With the completion of this new building, the prisoners were able to be moved above ground, and the mine tunnels were no longer used on a regular basis. However, Newgate still faced issues of overcrowding and poor conditions for its inmates, and it became a target for prison reformers, who advocated the opening of a new, more humane prison in Connecticut. Throughout the early 19th century, Newgate also continued to have problems with escape attempts and riots, despite the many improvements here since the colonial period.

As a result, a new state prison was constructed in Wethersfield, and the old prison here in Granby – now located within the town of East Granby – was closed for good in 1827. However, in a fitting conclusion to its time as a prison, this facility saw one last escape attempt, which occurred on the last night before the prisoners were transferred to Wethersfield. On that night, a convicted counterfeiter named Abel N. Starkey asked to sleep in the old tunnels. The guards permitted this, and during the night Starkey attempted to escape by climbing up the rope of the well shaft. As he was ascending the shaft, though, the rope broke, and he was killed when he fell back down to the bottom.

After the prison closed, there were several efforts to revive the site as a copper mine, but with little success. For a time, the guardhouse was used as a private residence, with the owner often giving tours to curious visitors. By the late 19th century, much of the prison was in ruins, as shown by the crumbling walls in the first photo, but it had already become a local landmark and a popular tourist destination.

The prison would deteriorate even further in 1904, when a fire destroyed the 1824 cell block building on the left side of the scene. However, the rest of the property continued to be used for a variety of purposes during the first half of the 20th century. The guardhouse served as a dance hall during the 1920s and 1930s, and the grounds were occasionally used for public events and exhibitions.

The state of Connecticut acquired the property in 1968 and converted it into a museum. This included stabilizing the ruins, and digging a new entrance tunnel with stairs, which made it easier and safer for visitors to descend into the old mine. In 1972, the site was designated as a National Historic Landmark, in recognition of its historical significance as one of the first copper mines and one of the first state prisons in the country.

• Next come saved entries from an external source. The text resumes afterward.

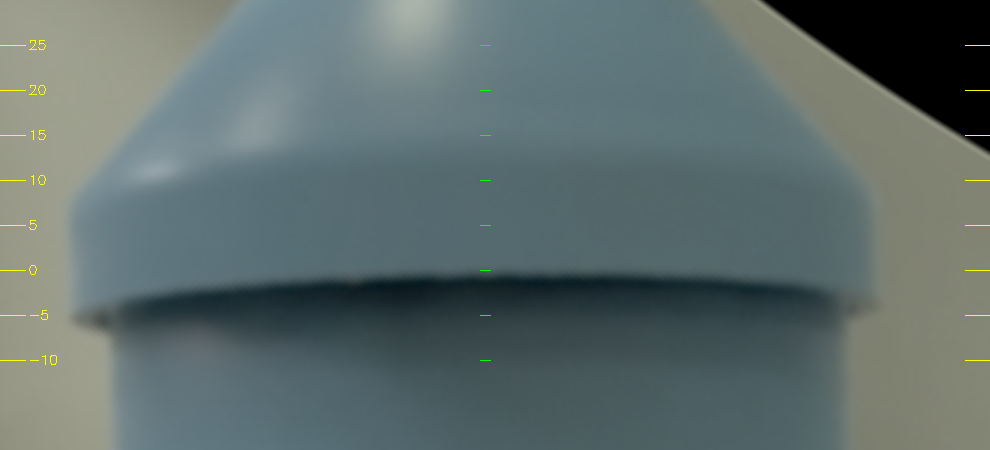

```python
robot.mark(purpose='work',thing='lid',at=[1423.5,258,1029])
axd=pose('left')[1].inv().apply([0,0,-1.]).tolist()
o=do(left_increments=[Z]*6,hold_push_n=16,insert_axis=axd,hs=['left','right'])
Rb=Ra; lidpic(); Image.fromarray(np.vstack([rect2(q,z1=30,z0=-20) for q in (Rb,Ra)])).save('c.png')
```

Because of structural problems, Old Newgate Prison was closed to the public in 2009, beginning a nearly decade-long project to stabilize the ruins. However, it reopened in 2018, and visitors can once again tour the remains of the above-ground buildings, and descend into the old tunnels. Following the 1904 fire that destroyed the cell block building, the old guardhouse is the only building here that survives intact, and its roof and chimney are visible beyond the walls in the 2018 photo. Otherwise, though, there have not been many changes in this scene, and the exterior of the prison still looks much the same as it did during the late 19th century.